If you, too, have recently joined the corporate sector only to find yourself floundering like some proverbial waterless fish, fear not. With the right mindset and bit of strategy, becoming a productive, confident member of your team is entirely doable. For tips on how to make this transformation as quickly as possible, I tapped an assortment of employment experts and corporate America survivors. Here's what they recommend doing to make the right impression those first three crucial months on the job.

1. Study the system.

If you want to fit in, take mental notes, advises Maggie Ruvoldt, executive vice president of human resources at 2tor, an education technology company in New York City. Watch how your co-workers interact, how they work and how they blow off steam. Studying and then emulating these nuances is essential, "from leadership styles to work culture and preferred font types," Ruvoldt said.

2. Make allies.

Start with your boss and immediate teammates. But don't overlook colleagues and managers beyond your department.
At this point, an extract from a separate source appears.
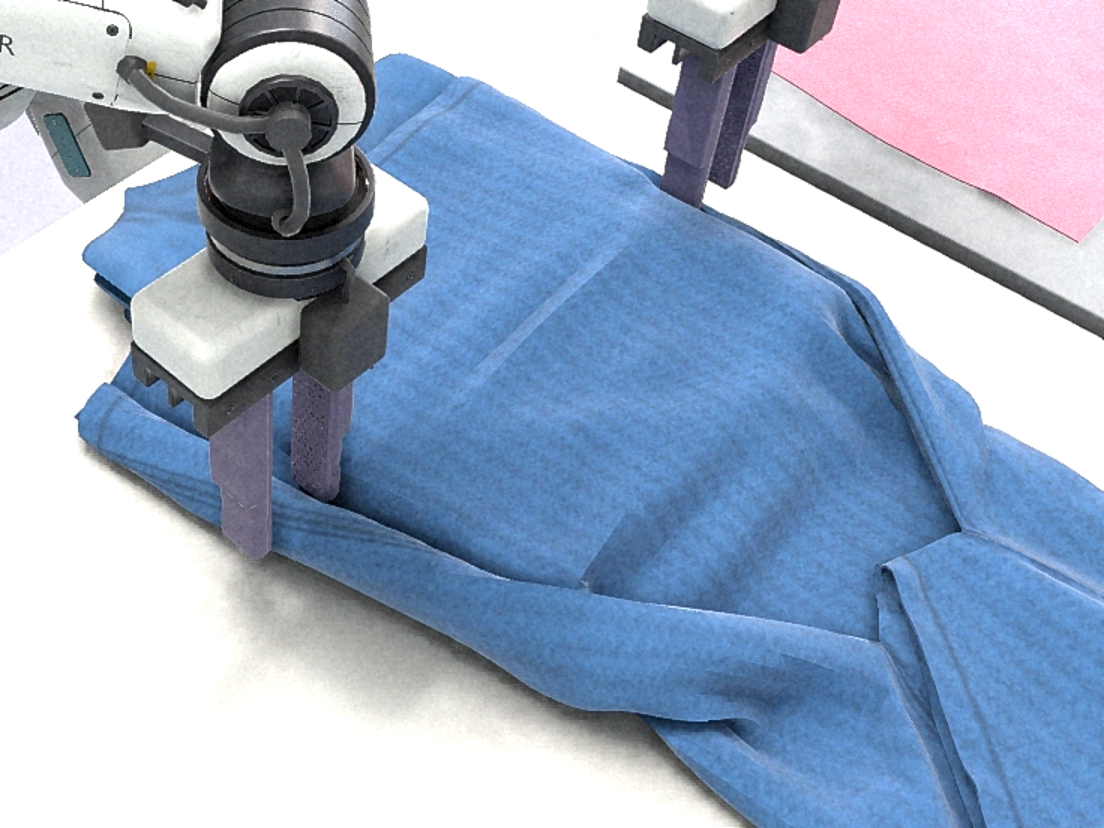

Rich DeMatteo, a former recruiter in Philadelphia who blogs about careers at Corn on the Job, advises meeting individually with colleagues and managers. Ask about their role at the company and how you can best work with them. Besides learning how the company operates, you'll learn how it makes money -- key information you need to excel in your new role. "New hires who spend time internally networking within the company perform better, are promoted faster and can expect to have a much stronger network," DeMatteo said.

3. Get in the game.

If you don't have enough work on your plate, offer to take some off your manager's or teammates' hands. "Your boss will see you as a go-getter, and your co-workers will like you more," said Jonathan Franks, managing partner and co-founder of LUCID Public Relations in Los Angeles. Likewise, when attending your first meeting, dive into the fray right away. Be prepared to join the discussion (or at the very least, introduce yourself and convey your excitement about joining the team). Be mindful, though, that you don't hog the floor or come off as a know-it-all.

4. Exceed expectations.

Ask your boss what she expects you to accomplish your first three months on the job. "What are your manager's goals and what are senior management's expectations for your department?" said John Millikin, a management professor at Arizona State University's W. P. Carey School of Business. "How does doing your job fit into meeting the department's goals? The more you understand how your role fits into the overall picture, the easier it will be for you to emphasize the right things in your performance." And the sooner you know your boss's expectations of you, the sooner you can work on exceeding them.